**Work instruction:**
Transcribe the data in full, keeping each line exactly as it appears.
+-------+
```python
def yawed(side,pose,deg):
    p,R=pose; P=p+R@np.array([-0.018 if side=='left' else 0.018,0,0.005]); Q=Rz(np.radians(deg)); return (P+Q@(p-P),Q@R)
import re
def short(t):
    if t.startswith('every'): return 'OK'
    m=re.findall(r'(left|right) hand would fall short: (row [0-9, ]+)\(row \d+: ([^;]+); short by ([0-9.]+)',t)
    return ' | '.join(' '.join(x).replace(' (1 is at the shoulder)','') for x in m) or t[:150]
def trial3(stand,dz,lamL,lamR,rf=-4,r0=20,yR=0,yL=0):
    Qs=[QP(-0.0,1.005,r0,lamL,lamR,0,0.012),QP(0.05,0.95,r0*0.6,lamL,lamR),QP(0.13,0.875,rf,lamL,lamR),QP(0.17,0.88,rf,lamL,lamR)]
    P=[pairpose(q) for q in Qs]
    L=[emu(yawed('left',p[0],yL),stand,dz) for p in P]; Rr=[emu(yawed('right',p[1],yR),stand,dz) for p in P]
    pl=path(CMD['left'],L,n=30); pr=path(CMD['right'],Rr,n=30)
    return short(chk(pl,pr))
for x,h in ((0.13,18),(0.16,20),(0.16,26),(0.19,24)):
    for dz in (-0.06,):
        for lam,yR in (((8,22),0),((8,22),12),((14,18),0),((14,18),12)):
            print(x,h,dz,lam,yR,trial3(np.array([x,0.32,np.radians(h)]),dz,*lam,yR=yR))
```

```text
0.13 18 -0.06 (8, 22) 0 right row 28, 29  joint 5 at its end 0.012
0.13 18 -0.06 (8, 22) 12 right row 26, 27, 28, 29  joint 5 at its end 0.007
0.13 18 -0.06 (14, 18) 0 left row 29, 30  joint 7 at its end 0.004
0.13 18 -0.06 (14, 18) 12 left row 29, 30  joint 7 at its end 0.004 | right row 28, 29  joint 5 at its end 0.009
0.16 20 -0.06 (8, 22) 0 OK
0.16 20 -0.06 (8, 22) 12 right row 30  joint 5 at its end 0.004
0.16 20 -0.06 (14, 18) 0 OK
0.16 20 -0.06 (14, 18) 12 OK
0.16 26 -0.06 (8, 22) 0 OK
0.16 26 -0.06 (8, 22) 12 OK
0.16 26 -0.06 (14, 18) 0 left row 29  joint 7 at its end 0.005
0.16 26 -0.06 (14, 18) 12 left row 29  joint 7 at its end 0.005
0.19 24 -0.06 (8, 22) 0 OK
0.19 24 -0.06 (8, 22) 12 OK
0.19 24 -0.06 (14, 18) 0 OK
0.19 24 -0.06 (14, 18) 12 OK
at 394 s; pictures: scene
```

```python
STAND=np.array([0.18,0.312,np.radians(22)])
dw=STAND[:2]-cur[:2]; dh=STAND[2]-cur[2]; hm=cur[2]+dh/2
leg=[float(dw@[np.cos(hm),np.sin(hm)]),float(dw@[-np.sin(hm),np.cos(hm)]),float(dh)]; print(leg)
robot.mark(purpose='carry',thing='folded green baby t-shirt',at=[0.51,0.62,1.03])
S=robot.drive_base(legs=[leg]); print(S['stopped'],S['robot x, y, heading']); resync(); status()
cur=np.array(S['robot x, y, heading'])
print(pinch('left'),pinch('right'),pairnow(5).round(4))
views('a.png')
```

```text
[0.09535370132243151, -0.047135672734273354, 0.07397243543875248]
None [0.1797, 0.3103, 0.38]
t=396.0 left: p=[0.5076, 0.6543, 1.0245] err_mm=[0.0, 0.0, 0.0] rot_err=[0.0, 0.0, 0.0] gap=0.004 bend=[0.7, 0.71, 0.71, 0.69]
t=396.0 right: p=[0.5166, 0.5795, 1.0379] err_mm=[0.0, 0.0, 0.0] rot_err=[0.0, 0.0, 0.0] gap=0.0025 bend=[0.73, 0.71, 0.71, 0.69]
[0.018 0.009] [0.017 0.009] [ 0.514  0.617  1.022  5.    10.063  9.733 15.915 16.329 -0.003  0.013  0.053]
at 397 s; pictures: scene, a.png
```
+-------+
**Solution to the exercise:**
```python
def yawed(side,pose,deg):
    p,R=pose; P=p+R@np.array([-0.018 if side=='left' else 0.018,0,0.005]); Q=Rz(np.radians(deg)); return (P+Q@(p-P),Q@R)
import re
def short(t):
    if t.startswith('every'): return 'OK'
    m=re.findall(r'(left|right) hand would fall short: (row [0-9, ]+)\(row \d+: ([^;]+); short by ([0-9.]+)',t)
    return ' | '.join(' '.join(x).replace(' (1 is at the shoulder)','') for x in m) or t[:150]
def trial3(stand,dz,lamL,lamR,rf=-4,r0=20,yR=0,yL=0):
    Qs=[QP(-0.0,1.005,r0,lamL,lamR,0,0.012),QP(0.05,0.95,r0*0.6,lamL,lamR),QP(0.13,0.875,rf,lamL,lamR),QP(0.17,0.88,rf,lamL,lamR)]
    P=[pairpose(q) for q in Qs]
    L=[emu(yawed('left',p[0],yL),stand,dz) for p in P]; Rr=[emu(yawed('right',p[1],yR),stand,dz) for p in P]
    pl=path(CMD['left'],L,n=30); pr=path(CMD['right'],Rr,n=30)
    return short(chk(pl,pr))
for x,h in ((0.13,18),(0.16,20),(0.16,26),(0.19,24)):
    for dz in (-0.06,):
        for lam,yR in (((8,22),0),((8,22),12),((14,18),0),((14,18),12)):
            print(x,h,dz,lam,yR,trial3(np.array([x,0.32,np.radians(h)]),dz,*lam,yR=yR))
```

```text
0.13 18 -0.06 (8, 22) 0 right row 28, 29  joint 5 at its end 0.012
0.13 18 -0.06 (8, 22) 12 right row 26, 27, 28, 29  joint 5 at its end 0.007
0.13 18 -0.06 (14, 18) 0 left row 29, 30  joint 7 at its end 0.004
0.13 18 -0.06 (14, 18) 12 left row 29, 30  joint 7 at its end 0.004 | right row 28, 29  joint 5 at its end 0.009
0.16 20 -0.06 (8, 22) 0 OK
0.16 20 -0.06 (8, 22) 12 right row 30  joint 5 at its end 0.004
0.16 20 -0.06 (14, 18) 0 OK
0.16 20 -0.06 (14, 18) 12 OK
0.16 26 -0.06 (8, 22) 0 OK
0.16 26 -0.06 (8, 22) 12 OK
0.16 26 -0.06 (14, 18) 0 left row 29  joint 7 at its end 0.005
0.16 26 -0.06 (14, 18) 12 left row 29  joint 7 at its end 0.005
0.19 24 -0.06 (8, 22) 0 OK
0.19 24 -0.06 (8, 22) 12 OK
0.19 24 -0.06 (14, 18) 0 OK
0.19 24 -0.06 (14, 18) 12 OK
at 394 s; pictures: scene
```

```python
STAND=np.array([0.18,0.312,np.radians(22)])
dw=STAND[:2]-cur[:2]; dh=STAND[2]-cur[2]; hm=cur[2]+dh/2
leg=[float(dw@[np.cos(hm),np.sin(hm)]),float(dw@[-np.sin(hm),np.cos(hm)]),float(dh)]; print(leg)
robot.mark(purpose='carry',thing='folded green baby t-shirt',at=[0.51,0.62,1.03])
S=robot.drive_base(legs=[leg]); print(S['stopped'],S['robot x, y, heading']); resync(); status()
cur=np.array(S['robot x, y, heading'])
print(pinch('left'),pinch('right'),pairnow(5).round(4))
views('a.png')
```

```text
[0.09535370132243151, -0.047135672734273354, 0.07397243543875248]
None [0.1797, 0.3103, 0.38]
t=396.0 left: p=[0.5076, 0.6543, 1.0245] err_mm=[0.0, 0.0, 0.0] rot_err=[0.0, 0.0, 0.0] gap=0.004 bend=[0.7, 0.71, 0.71, 0.69]
t=396.0 right: p=[0.5166, 0.5795, 1.0379] err_mm=[0.0, 0.0, 0.0] rot_err=[0.0, 0.0, 0.0] gap=0.0025 bend=[0.73, 0.71, 0.71, 0.69]
[0.018 0.009] [0.017 0.009] [ 0.514  0.617  1.022  5.    10.063  9.733 15.915 16.329 -0.003  0.013  0.053]
at 397 s; pictures: scene, a.png
```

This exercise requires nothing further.